Рыжик свесил голову; шейка худенькая, точно леса — заболталась головка, будто по ряби к вечеру шевелился поплавок — так, еле-еле… В комнате темнело, рябился день уходящий.
— Все это ни к чему, Рыжик. Вы где-то, а я нигде. О чем говорить? Скажи им всем: пусть оставят меня в покое. «А» говорит Асаркисов тут, «б» бубнит Корней в Москве, и Мальвина кстати тянет со слезой «и-и», Беатриса Ароновна по пальцам пересчитает мне все буквы закона. А я, Рыжик, весь алфавит перечеркнул вдоль и поперек — был закон, и нету его: скапутился, ножками задрыгал и помер. Не скрою, покойничек крепкий был: дрыгая, так меня смазал, что не знаю, Рыжик, когда все ссадины заживут.
Под рябью окончательно скрылся поплавок — стиснул Рыжик ладошки, а ладошки мокрели — ушла головка в плечи, плечи будто в живот, дальше некуда: скрючился.
— И может — и не заживут.
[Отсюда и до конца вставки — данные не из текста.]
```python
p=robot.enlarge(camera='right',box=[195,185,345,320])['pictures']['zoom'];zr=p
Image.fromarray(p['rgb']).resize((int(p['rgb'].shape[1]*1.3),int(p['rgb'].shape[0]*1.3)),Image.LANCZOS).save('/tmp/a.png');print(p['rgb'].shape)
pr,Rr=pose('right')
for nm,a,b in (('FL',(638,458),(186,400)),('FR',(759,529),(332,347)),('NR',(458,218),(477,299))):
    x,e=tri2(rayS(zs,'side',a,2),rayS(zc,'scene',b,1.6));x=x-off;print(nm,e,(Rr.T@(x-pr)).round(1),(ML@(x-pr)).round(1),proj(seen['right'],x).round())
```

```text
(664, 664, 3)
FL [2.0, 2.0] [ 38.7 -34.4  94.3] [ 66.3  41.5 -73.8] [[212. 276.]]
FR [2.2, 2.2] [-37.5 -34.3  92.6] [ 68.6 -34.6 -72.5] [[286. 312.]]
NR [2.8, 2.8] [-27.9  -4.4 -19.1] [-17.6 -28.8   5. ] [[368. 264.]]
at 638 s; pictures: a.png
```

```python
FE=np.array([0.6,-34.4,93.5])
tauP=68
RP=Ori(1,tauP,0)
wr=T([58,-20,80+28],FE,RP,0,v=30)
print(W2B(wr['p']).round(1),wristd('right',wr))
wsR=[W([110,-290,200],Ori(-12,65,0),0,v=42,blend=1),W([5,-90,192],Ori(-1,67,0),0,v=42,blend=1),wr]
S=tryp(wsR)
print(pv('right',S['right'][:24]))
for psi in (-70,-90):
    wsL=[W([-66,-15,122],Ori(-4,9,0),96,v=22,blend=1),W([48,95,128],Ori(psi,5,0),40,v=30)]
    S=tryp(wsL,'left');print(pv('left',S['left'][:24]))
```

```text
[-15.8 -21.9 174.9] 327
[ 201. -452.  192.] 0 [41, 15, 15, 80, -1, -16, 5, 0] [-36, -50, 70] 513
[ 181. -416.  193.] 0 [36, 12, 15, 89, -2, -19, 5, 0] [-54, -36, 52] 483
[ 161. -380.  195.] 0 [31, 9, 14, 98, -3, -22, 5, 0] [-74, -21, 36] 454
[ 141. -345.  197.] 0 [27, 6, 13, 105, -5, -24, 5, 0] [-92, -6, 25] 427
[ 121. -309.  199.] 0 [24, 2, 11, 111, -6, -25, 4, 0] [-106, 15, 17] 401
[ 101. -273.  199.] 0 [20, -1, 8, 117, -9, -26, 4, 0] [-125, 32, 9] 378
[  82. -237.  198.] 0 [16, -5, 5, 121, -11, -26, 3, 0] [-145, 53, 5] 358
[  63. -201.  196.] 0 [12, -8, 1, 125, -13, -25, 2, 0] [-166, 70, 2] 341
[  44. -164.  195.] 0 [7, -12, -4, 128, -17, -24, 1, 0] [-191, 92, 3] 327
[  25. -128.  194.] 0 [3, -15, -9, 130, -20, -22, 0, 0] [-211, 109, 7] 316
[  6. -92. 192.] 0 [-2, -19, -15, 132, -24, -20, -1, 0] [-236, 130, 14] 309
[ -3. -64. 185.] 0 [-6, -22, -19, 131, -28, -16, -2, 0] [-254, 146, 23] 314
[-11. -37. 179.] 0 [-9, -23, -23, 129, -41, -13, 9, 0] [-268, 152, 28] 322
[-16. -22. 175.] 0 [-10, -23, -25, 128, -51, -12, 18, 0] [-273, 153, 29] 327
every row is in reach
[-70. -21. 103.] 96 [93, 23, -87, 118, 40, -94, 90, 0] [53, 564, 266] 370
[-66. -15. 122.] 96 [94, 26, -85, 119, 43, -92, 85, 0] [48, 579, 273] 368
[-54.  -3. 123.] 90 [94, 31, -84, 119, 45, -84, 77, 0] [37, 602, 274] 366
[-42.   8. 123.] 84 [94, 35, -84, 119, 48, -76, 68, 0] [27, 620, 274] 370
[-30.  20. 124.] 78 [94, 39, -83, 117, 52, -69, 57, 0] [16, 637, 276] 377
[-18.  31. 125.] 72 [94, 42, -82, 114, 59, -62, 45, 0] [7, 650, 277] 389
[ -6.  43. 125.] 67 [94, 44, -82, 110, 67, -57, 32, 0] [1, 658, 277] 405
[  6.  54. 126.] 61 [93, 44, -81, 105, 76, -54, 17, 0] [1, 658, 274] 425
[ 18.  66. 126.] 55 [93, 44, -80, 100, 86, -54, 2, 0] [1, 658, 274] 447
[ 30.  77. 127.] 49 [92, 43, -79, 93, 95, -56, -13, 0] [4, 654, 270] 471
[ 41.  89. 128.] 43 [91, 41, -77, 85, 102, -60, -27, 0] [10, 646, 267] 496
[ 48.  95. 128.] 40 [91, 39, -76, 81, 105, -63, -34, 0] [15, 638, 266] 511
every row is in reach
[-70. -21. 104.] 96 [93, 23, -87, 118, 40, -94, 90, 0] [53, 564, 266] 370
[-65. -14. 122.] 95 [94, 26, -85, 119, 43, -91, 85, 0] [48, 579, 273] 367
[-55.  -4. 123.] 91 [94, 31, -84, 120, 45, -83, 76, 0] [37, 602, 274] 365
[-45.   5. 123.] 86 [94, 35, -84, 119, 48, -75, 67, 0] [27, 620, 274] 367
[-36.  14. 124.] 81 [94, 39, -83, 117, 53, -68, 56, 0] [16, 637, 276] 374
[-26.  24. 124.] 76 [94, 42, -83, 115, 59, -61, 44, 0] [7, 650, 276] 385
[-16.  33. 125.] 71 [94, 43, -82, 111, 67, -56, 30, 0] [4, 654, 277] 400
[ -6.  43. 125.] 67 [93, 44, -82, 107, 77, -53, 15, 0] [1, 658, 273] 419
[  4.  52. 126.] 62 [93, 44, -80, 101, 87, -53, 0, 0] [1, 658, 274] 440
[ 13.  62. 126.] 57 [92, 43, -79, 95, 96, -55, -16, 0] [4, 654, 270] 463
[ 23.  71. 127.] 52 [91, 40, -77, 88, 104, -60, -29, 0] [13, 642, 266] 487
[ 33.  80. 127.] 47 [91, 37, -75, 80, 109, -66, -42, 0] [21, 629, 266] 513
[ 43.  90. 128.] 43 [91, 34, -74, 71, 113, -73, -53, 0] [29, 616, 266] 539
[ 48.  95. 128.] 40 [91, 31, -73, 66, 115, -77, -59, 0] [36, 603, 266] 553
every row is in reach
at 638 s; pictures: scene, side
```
И не надо: пусть ноют ссадины, пусть покою не дают до гроба. Но алфавита не хочу. Довольно. Был я ученик прилежный, назубок знал все буквы — в Париже штудировал, в Женеве зубрил и… Вот сломал себе зубы… Пусть оставят беззубого в покое. На что вам шамкающий? Вам — ведь вы-то уверены, что все зубы у вас на месте, убеждены, что разгрызете орешек московский. А орешек-то здоровый, ядреный, правда? Номер неожиданный, все расчеты опрокинул?